Part of Monroe’s shift away from harder country sounds is due to her insistence that she not be known just for sad country songs. “I’m not in denial of anything that’s going on, that hearts are breaking all over the world,” she says. “But right now, my joy, I’m real protective of it.”

Even so, Monroe still writes sad songs — she’s just not putting them on her records. She co-wrote one for Travis Tritt’s new album called “Leave This World.” (“I was fighting it real bad, but then I was like, ‘If Travis likes this, I’ll go there,’” she says.) She’s also been writing quite a bit with the Pistol Annies, her group with Miranda Lambert and Angaleena Presley, and says that in addition to Rosegold, she’s “glad that there will be songs out that are just as country as I’ve ever been this year.”

Monroe hopes Rosegold might facilitate new opportunities (“big things, genre-less things”): She’d love to sing a vocal hook on a Kanye West record, or score a movie for fellow Knoxville native Quentin Tarantino. For his part, Macias is hoping to use Rosegold to introduce Monroe to new audiences on formats like Triple A (adult album alternative) radio.

Monroe sings about the promise of such new beginnings on “‘Til It Breaks,” one of the album’s stunning highlights, a song about how joy is so often preceded by turmoil. She initially wrote the song as encouragement for a friend who was going through a hard time after having a baby. “Relief, let it break, let your ego break, let your tears break, let your heart break, whatever it is,” Monroe says of the song, “and it’ll come back together.”
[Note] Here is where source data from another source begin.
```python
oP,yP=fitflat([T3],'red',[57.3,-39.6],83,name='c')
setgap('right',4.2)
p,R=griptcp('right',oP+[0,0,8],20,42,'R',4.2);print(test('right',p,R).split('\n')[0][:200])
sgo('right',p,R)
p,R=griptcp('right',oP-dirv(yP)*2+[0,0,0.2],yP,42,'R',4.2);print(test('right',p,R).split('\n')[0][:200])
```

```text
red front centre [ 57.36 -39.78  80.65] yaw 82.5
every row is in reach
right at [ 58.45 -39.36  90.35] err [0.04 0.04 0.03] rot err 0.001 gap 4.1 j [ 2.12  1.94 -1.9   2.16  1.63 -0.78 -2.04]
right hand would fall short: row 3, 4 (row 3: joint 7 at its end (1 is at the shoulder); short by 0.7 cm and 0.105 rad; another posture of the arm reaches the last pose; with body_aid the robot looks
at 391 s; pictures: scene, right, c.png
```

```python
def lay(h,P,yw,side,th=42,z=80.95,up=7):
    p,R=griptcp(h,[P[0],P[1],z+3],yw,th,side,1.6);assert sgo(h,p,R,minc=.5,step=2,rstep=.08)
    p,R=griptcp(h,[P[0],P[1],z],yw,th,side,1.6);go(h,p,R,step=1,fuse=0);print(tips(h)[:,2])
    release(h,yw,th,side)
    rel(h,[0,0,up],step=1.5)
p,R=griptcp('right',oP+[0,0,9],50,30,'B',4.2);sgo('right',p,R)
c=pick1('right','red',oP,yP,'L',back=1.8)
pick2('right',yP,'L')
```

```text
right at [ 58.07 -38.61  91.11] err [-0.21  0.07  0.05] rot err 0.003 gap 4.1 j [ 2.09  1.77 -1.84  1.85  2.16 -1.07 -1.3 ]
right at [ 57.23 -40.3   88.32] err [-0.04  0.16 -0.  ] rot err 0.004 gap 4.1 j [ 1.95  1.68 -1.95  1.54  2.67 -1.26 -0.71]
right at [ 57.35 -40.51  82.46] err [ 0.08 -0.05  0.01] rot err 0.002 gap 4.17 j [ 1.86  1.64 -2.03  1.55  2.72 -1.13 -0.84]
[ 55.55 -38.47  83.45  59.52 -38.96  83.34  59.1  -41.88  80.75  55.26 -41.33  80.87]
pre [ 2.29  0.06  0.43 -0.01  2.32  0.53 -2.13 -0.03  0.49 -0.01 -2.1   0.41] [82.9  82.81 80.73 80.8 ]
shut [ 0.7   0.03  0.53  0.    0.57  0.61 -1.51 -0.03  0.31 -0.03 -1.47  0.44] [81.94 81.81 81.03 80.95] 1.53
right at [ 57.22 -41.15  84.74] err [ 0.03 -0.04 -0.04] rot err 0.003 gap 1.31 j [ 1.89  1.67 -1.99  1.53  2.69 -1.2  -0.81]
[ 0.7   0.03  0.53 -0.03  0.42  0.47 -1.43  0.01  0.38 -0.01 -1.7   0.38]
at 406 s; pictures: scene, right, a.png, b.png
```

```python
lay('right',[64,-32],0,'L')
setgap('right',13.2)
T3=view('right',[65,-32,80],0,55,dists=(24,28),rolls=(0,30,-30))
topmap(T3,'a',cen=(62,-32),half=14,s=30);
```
Not long ago, Monroe was singing “‘Til It Breaks” in front of a camera for an upcoming music video when she had a small revelation. She realized “‘Till It Breaks” was, of course, also about herself. “They say when one thing dies/ Another comes alive,” she sings at one point in the second verse.

“It’s almost like where I am now,” Monroe says. “It feels like it’s come together, in a way.”